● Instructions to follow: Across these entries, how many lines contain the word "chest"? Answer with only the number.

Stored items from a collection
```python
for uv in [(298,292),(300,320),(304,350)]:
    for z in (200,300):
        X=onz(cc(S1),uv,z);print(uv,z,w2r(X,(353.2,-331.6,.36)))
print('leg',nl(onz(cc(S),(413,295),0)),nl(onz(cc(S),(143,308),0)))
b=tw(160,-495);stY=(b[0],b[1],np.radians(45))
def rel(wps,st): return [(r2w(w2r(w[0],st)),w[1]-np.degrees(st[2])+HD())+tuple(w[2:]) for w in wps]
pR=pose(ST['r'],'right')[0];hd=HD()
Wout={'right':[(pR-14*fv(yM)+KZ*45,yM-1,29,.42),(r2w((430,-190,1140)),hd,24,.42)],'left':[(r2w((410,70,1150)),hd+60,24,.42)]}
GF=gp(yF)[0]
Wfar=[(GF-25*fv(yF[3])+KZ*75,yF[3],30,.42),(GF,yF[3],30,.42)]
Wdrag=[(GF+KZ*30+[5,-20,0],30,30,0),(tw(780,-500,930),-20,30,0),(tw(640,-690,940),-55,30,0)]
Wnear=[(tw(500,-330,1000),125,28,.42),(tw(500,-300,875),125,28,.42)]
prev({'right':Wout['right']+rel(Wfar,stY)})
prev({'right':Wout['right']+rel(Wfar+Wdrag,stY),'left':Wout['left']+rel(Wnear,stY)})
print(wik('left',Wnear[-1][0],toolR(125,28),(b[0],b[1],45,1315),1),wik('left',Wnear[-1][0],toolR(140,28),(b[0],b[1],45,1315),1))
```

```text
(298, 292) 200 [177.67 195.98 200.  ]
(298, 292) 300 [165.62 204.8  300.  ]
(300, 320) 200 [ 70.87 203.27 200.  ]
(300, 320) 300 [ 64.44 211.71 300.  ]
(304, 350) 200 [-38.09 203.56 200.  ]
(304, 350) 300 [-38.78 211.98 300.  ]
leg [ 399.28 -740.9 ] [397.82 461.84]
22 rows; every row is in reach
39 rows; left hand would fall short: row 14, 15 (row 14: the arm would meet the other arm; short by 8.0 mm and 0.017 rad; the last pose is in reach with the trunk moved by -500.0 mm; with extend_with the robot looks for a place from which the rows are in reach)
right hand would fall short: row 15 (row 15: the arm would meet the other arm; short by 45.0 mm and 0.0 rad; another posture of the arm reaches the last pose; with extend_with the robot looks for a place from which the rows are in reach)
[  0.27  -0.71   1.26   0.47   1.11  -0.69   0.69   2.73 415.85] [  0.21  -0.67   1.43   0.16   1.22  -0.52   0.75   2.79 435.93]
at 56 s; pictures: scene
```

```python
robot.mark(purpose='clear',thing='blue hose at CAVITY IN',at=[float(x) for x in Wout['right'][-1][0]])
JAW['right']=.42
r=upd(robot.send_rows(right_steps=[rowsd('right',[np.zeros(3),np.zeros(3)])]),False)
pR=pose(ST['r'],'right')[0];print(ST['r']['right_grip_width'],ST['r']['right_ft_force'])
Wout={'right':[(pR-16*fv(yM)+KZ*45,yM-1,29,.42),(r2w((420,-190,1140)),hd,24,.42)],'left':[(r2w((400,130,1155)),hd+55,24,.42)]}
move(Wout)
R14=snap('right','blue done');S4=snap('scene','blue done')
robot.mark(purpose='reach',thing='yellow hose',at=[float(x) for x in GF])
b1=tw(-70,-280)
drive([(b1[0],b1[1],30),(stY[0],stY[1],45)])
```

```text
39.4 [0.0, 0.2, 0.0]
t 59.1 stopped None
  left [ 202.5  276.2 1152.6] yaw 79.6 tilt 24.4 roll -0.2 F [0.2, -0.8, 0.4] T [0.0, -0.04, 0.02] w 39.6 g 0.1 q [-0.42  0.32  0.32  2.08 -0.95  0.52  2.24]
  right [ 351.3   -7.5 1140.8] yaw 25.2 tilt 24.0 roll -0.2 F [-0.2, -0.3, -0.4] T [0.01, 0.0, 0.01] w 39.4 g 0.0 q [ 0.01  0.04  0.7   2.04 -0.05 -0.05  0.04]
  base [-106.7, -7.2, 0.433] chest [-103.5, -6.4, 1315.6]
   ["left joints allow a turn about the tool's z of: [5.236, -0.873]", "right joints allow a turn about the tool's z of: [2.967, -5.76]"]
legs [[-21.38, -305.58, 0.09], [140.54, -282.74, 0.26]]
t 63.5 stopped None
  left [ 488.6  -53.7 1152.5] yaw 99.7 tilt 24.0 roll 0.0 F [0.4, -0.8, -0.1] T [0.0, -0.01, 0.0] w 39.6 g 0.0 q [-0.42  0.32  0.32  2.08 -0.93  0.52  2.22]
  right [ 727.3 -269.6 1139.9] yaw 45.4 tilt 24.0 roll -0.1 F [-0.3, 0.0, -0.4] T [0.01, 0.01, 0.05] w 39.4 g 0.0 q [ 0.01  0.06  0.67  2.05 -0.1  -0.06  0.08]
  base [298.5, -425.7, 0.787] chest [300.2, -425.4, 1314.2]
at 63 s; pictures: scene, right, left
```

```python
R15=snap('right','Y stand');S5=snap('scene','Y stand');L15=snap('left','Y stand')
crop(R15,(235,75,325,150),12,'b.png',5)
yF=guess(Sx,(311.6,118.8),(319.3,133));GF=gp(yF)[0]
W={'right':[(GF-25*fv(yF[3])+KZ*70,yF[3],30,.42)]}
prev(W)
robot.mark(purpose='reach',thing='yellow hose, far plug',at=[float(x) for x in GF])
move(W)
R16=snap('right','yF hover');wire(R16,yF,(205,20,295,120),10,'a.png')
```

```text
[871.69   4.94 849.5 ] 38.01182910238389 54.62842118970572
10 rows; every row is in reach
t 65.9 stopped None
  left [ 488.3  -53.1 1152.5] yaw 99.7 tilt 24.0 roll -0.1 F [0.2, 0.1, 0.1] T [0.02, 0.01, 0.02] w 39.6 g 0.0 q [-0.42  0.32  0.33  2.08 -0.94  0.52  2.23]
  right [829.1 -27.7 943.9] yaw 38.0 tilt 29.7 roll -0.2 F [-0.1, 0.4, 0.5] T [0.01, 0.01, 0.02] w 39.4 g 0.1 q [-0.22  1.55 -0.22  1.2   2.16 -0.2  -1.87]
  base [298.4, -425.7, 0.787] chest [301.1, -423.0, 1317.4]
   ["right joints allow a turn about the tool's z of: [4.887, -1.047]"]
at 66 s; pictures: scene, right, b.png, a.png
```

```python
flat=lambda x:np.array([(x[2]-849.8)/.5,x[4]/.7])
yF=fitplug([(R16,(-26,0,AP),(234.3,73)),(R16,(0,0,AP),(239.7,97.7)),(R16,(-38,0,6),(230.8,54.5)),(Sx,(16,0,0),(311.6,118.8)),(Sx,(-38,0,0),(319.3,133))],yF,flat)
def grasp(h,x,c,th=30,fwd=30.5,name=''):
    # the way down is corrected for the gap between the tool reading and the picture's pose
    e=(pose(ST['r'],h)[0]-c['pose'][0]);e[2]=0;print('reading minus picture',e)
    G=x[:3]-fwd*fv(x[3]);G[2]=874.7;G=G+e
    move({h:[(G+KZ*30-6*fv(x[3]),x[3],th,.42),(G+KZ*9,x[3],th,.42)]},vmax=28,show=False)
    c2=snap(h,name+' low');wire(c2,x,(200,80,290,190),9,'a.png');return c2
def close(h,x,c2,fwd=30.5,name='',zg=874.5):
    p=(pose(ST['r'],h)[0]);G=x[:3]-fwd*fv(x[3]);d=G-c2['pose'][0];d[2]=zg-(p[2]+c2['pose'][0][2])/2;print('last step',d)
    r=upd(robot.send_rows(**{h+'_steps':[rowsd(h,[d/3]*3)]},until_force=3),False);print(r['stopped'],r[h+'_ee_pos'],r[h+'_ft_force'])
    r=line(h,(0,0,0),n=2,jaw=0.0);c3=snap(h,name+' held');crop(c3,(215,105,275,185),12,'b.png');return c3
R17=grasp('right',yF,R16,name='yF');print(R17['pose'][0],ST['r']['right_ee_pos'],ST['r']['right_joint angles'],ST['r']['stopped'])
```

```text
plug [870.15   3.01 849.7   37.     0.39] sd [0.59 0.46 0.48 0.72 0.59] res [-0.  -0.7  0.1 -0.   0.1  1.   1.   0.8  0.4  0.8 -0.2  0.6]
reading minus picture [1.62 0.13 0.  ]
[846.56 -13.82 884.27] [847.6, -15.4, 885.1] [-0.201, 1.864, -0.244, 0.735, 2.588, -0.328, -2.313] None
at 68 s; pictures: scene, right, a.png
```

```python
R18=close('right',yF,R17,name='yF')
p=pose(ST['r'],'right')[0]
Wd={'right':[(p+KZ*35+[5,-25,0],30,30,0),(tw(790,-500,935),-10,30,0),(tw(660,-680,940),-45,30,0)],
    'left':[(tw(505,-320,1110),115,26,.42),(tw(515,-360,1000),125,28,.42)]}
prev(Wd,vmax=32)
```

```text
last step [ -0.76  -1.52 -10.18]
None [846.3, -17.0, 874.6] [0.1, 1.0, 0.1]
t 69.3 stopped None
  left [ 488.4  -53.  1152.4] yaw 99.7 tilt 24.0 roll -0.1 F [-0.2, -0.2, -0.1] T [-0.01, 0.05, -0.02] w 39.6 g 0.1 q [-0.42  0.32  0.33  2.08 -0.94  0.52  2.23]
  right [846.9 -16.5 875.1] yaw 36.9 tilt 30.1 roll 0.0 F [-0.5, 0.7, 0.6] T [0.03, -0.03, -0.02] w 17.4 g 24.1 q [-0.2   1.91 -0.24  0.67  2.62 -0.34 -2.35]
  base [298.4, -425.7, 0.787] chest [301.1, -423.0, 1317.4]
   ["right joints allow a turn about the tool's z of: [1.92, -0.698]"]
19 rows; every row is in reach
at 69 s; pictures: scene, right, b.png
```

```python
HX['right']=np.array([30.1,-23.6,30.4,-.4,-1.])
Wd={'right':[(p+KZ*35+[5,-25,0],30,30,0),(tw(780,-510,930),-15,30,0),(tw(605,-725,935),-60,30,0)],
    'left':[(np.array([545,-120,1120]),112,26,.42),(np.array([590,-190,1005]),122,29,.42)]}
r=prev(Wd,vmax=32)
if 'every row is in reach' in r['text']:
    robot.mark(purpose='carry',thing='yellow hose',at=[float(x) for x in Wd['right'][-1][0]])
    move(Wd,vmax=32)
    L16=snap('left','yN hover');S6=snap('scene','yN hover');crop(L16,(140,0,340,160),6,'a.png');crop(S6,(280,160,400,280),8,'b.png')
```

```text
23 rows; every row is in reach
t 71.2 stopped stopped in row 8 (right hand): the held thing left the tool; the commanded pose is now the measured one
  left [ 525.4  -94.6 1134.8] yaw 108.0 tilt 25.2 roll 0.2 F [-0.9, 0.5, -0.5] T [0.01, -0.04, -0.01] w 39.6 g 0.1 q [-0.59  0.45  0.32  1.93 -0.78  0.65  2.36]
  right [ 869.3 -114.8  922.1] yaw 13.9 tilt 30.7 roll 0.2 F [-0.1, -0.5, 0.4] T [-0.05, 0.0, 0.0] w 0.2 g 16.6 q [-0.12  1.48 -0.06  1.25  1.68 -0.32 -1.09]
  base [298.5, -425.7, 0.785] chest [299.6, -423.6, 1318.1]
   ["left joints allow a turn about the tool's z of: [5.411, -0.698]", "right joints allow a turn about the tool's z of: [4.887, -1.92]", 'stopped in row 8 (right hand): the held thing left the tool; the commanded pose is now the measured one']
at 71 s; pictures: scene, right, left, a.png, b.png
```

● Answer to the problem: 5